Zmieniają się formy pomocy dla uchodźców z Ukrainy. Niektóre miejsca, w jakich dotychczas udzielano wsparcia, zawiesiły działalność.
Obecnie granicę polsko-ukraińską w województwie lubelskim przekracza w ciągu doby około tysiąc uchodźców.
– Punkty recepcyjne przy samej granicy na razie nie są potrzebne – mówi wojewoda lubelski Lech Sprawka. – Zawiesiliśmy funkcjonowanie czterech mniejszych punktów recepcyjnych w Lubyczy Królewskiej, w Horodle, w Dołhobyczowie oraz w Dorohusku. W tej chwili będą aktywne cztery punkty recepcyjne w Tomaszowie Lubelskim, Hrubieszowie oraz w starostwie hrubieszowskim i w Chełmie. Zatrzymaliśmy te większe ośrodki. Gdyby w danym momencie nastąpił gwałtowny wzrost liczby uchodźców, to one są w stanie go zaabsorbować.
– Znacząco spadła też liczba osób, które potrzebują pomocy administracji – uważa sekretarz Miasta Lublin, Andrzej Wojewódzki. – Chociażby jeżeli chodzi o nadanie numeru PESEL, gdzie na początku, po wejściu w życie przepisów ustawy w marcu, wydawaliśmy dziennie 500-700 takich numerów. W tej chwili ta liczba jest na poziomie 30-50 osób, którym nadajemy PESEL UKR. Stąd też pierwotnie z dwóch centrów pomocy obywatelom Ukrainy jedno centrum od jutra (01.06) zawieszamy. Chodzi o centrum przy ul. Lwowskiej 11.
Działalność kończy dziś (31.05) punkt PCK zlokalizowany w samym centrum Lublina.
– Dzisiaj jest ostatni dzień PCK w Muzeum Ziem Wschodnich – mówi jedna z wolontariuszek. – Teraz przychodziło po pomoc bardzo mało osób. Dzisiaj nikogo jeszcze nie było. Wczoraj były trzy osoby. Wczoraj został też załadowany jeden bus z pomocą do Ukrainy.
CZYTAJ: Wojewoda zamyka dwa punkty recepcyjne w regionie
– Zmieniamy formy pomocy – potwierdza dyrektor lubelskiego oddziału PCK Maciej Budka. – Spodziewaliśmy się tego od samego początku, że taki odzew społeczny, jaki mieliśmy na początku, nie będzie trwał wiecznie. W związku z tym te formy pomocy muszą się z czasem zmieniać. Dlatego w tej chwili już będziemy starać się odchodzić od formy rzeczowej pomocy do form gotówkowych, dających tym ludziom, którzy się u nas znaleźli, pełną niezależność.

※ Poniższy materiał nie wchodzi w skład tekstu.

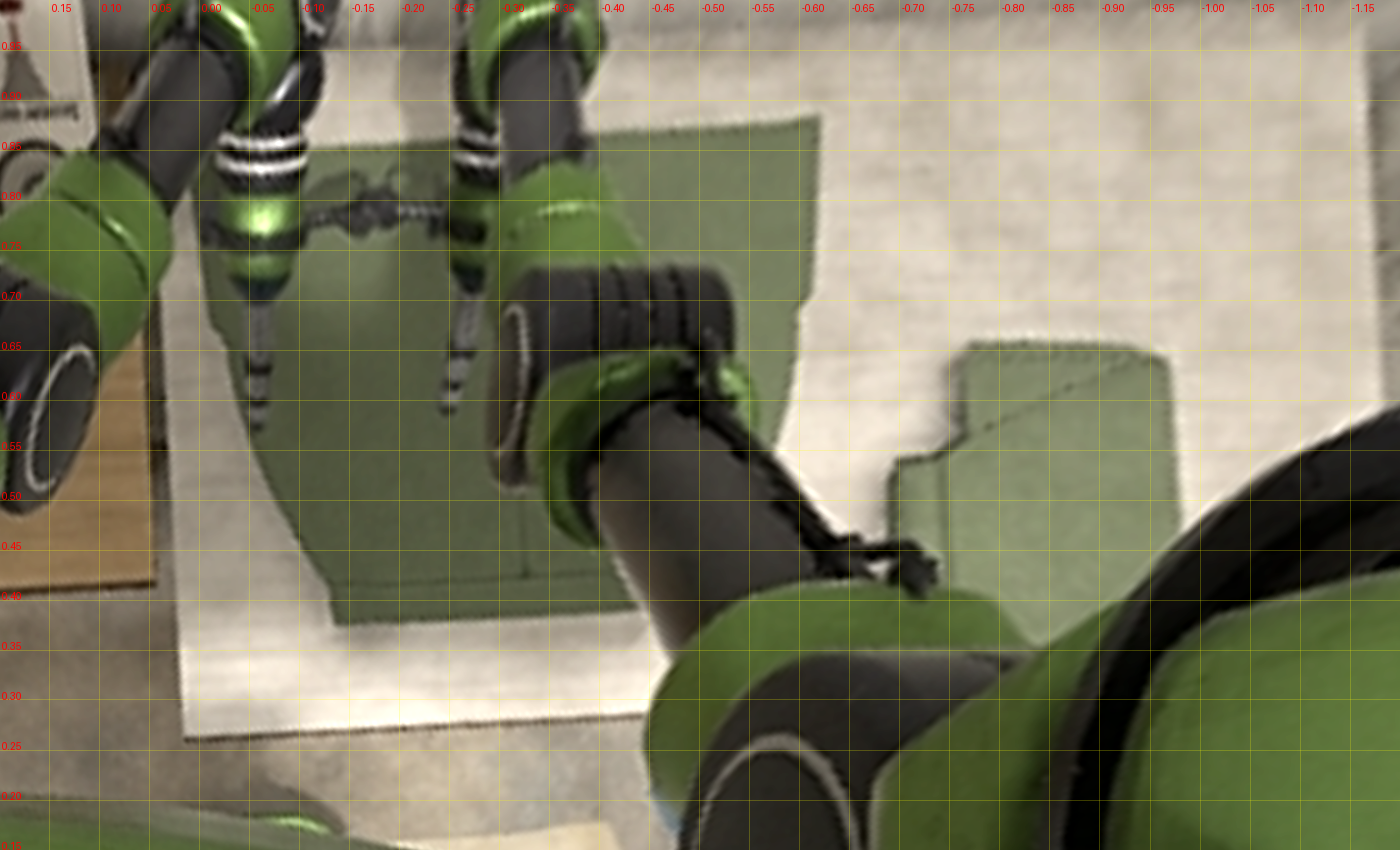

– W Lublinie zmniejszono też liczbę punktów zbiorowego zamieszkania – dodaje sekretarz miasta. – Średnio dziennie mieszka w naszych punktach zamieszkania zbiorowego około tysiąca osób. To jest liczba w miarę stała. W związku z tym ten potencjał, który kiedyś był do 2,5 tysiąca miejsc noclegowych, uległ zawieszeniu. Zwolniliśmy niektóre sale gimnastyczne w szkołach. Zwolniliśmy też część obiektów sportowych należących do Miejskiego Ośrodka Sportu i Rekreacji.

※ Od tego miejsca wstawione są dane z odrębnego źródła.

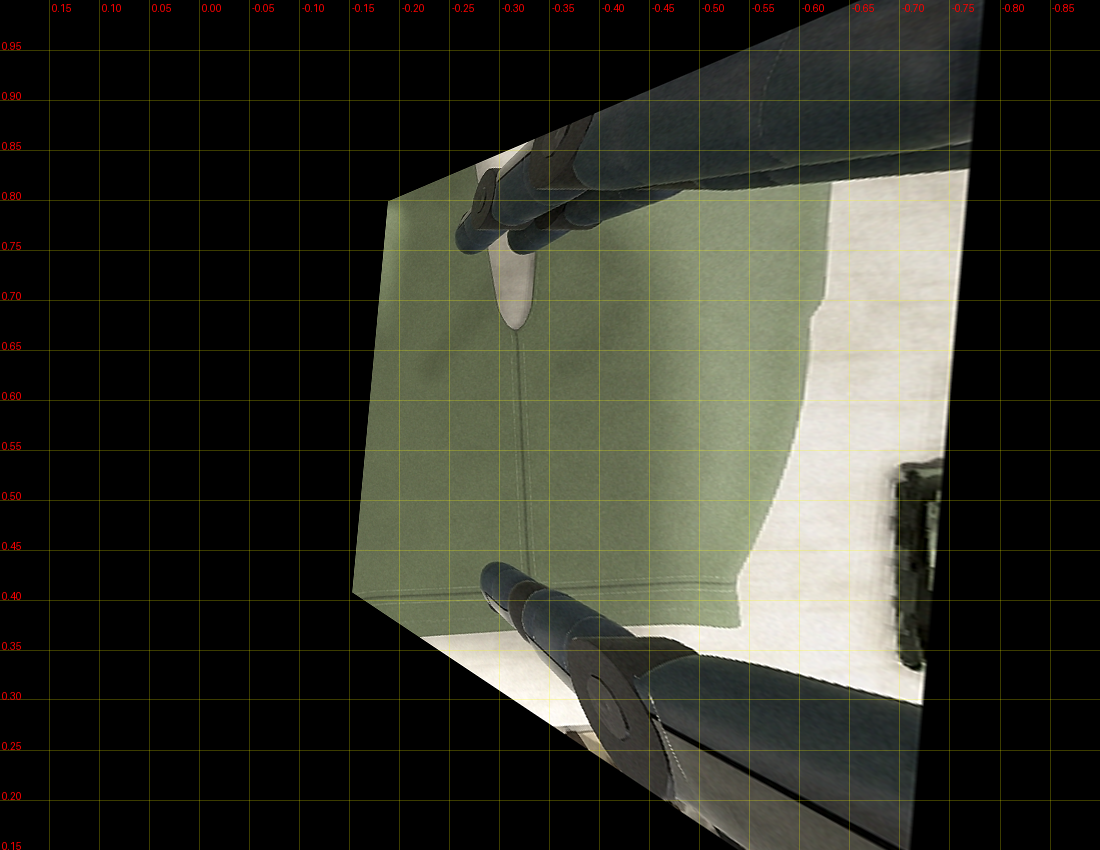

CZYTAJ: Lublin: Centrum Pomocy Obywatelom Ukrainy przy ul. Lwowskiej zawiesza działalność
Jednak większość miejsc, w których świadczona jest pomoc, na razie zawiesza, a nie kończy działania. Na przykład cztery punkty recepcyjne przy granicy będzie można uruchomić w ciągu 24 godzin.
Nie zmienia się oferta od pracodawców. Firmy z województwa lubelskiego zgłosiły zatrudnienie ok. 3,5 tys. obywateli Ukrainy. Ale ofert pracy jest znacznie więcej niż osób, które skłonne są podjąć zatrudnienie. Wielu uchodźców zapisało się na bezpłatne lekcje języka polskiego. W samym Lublinie z zajęć korzysta kilkaset osób.